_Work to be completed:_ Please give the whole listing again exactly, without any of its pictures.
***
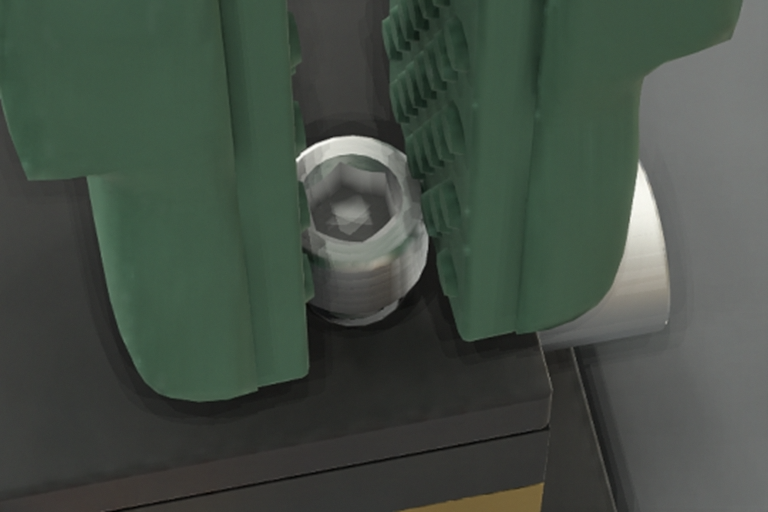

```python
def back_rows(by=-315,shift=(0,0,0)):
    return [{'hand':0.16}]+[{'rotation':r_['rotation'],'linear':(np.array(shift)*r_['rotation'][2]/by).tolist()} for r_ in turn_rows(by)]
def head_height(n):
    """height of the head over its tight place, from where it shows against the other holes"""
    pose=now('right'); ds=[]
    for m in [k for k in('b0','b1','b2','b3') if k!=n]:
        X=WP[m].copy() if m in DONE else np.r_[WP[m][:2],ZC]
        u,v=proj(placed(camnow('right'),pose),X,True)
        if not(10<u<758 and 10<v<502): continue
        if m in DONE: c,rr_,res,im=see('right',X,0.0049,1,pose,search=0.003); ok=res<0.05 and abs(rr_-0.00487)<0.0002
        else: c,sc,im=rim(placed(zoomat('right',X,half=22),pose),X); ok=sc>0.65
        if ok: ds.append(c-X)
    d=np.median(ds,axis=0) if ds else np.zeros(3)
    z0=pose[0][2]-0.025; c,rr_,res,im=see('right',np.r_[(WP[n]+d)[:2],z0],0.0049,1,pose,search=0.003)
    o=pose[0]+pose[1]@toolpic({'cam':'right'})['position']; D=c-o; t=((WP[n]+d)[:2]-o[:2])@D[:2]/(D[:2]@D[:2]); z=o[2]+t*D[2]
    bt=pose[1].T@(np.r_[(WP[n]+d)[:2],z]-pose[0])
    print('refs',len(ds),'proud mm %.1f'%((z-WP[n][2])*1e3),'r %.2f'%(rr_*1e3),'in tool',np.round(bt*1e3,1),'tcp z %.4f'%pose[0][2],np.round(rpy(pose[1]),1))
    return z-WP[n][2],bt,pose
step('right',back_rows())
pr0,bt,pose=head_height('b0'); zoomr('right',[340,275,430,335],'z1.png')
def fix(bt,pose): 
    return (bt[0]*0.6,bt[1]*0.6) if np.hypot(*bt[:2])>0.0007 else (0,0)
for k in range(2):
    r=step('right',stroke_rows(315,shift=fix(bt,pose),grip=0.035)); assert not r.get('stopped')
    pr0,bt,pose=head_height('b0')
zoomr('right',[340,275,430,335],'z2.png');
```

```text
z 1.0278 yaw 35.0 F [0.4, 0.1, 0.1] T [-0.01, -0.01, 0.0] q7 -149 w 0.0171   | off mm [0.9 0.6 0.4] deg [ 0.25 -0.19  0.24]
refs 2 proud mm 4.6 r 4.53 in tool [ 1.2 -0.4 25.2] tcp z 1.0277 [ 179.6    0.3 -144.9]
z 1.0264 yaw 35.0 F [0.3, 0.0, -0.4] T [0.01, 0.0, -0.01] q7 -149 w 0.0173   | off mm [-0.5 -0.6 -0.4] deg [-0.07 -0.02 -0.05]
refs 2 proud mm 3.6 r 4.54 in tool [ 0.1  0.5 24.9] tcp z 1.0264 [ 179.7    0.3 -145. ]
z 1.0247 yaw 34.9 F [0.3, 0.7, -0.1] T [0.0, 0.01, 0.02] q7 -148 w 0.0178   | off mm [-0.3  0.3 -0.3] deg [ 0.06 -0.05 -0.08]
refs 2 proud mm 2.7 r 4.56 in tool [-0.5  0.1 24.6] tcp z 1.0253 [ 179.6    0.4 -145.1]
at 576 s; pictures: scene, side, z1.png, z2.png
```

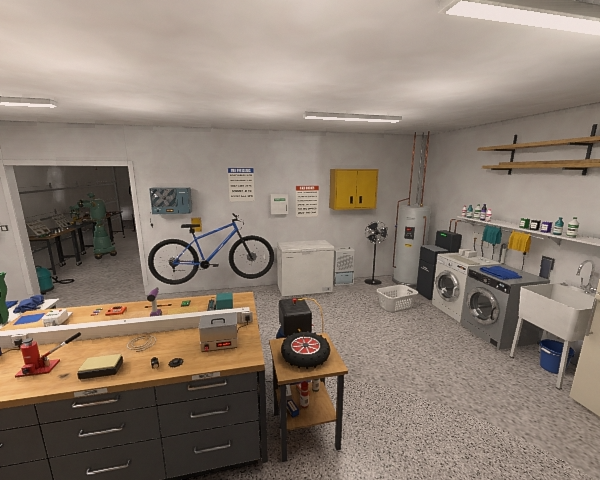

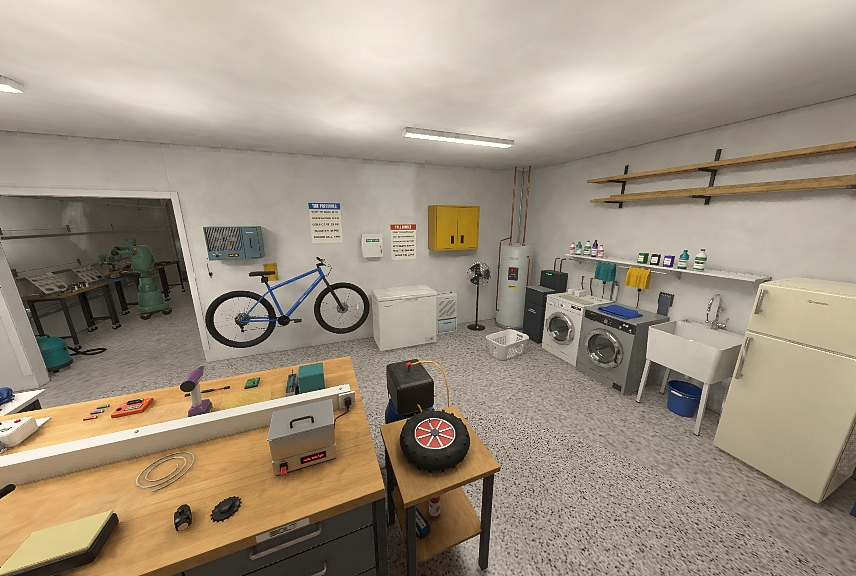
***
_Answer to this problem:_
```python
def back_rows(by=-315,shift=(0,0,0)):
    return [{'hand':0.16}]+[{'rotation':r_['rotation'],'linear':(np.array(shift)*r_['rotation'][2]/by).tolist()} for r_ in turn_rows(by)]
def head_height(n):
    """height of the head over its tight place, from where it shows against the other holes"""
    pose=now('right'); ds=[]
    for m in [k for k in('b0','b1','b2','b3') if k!=n]:
        X=WP[m].copy() if m in DONE else np.r_[WP[m][:2],ZC]
        u,v=proj(placed(camnow('right'),pose),X,True)
        if not(10<u<758 and 10<v<502): continue
        if m in DONE: c,rr_,res,im=see('right',X,0.0049,1,pose,search=0.003); ok=res<0.05 and abs(rr_-0.00487)<0.0002
        else: c,sc,im=rim(placed(zoomat('right',X,half=22),pose),X); ok=sc>0.65
        if ok: ds.append(c-X)
    d=np.median(ds,axis=0) if ds else np.zeros(3)
    z0=pose[0][2]-0.025; c,rr_,res,im=see('right',np.r_[(WP[n]+d)[:2],z0],0.0049,1,pose,search=0.003)
    o=pose[0]+pose[1]@toolpic({'cam':'right'})['position']; D=c-o; t=((WP[n]+d)[:2]-o[:2])@D[:2]/(D[:2]@D[:2]); z=o[2]+t*D[2]
    bt=pose[1].T@(np.r_[(WP[n]+d)[:2],z]-pose[0])
    print('refs',len(ds),'proud mm %.1f'%((z-WP[n][2])*1e3),'r %.2f'%(rr_*1e3),'in tool',np.round(bt*1e3,1),'tcp z %.4f'%pose[0][2],np.round(rpy(pose[1]),1))
    return z-WP[n][2],bt,pose
step('right',back_rows())
pr0,bt,pose=head_height('b0'); zoomr('right',[340,275,430,335],'z1.png')
def fix(bt,pose): 
    return (bt[0]*0.6,bt[1]*0.6) if np.hypot(*bt[:2])>0.0007 else (0,0)
for k in range(2):
    r=step('right',stroke_rows(315,shift=fix(bt,pose),grip=0.035)); assert not r.get('stopped')
    pr0,bt,pose=head_height('b0')
zoomr('right',[340,275,430,335],'z2.png');
```

```text
z 1.0278 yaw 35.0 F [0.4, 0.1, 0.1] T [-0.01, -0.01, 0.0] q7 -149 w 0.0171   | off mm [0.9 0.6 0.4] deg [ 0.25 -0.19  0.24]
refs 2 proud mm 4.6 r 4.53 in tool [ 1.2 -0.4 25.2] tcp z 1.0277 [ 179.6    0.3 -144.9]
z 1.0264 yaw 35.0 F [0.3, 0.0, -0.4] T [0.01, 0.0, -0.01] q7 -149 w 0.0173   | off mm [-0.5 -0.6 -0.4] deg [-0.07 -0.02 -0.05]
refs 2 proud mm 3.6 r 4.54 in tool [ 0.1  0.5 24.9] tcp z 1.0264 [ 179.7    0.3 -145. ]
z 1.0247 yaw 34.9 F [0.3, 0.7, -0.1] T [0.0, 0.01, 0.02] q7 -148 w 0.0178   | off mm [-0.3  0.3 -0.3] deg [ 0.06 -0.05 -0.08]
refs 2 proud mm 2.7 r 4.56 in tool [-0.5  0.1 24.6] tcp z 1.0253 [ 179.6    0.4 -145.1]
at 576 s; pictures: scene, side, z1.png, z2.png
```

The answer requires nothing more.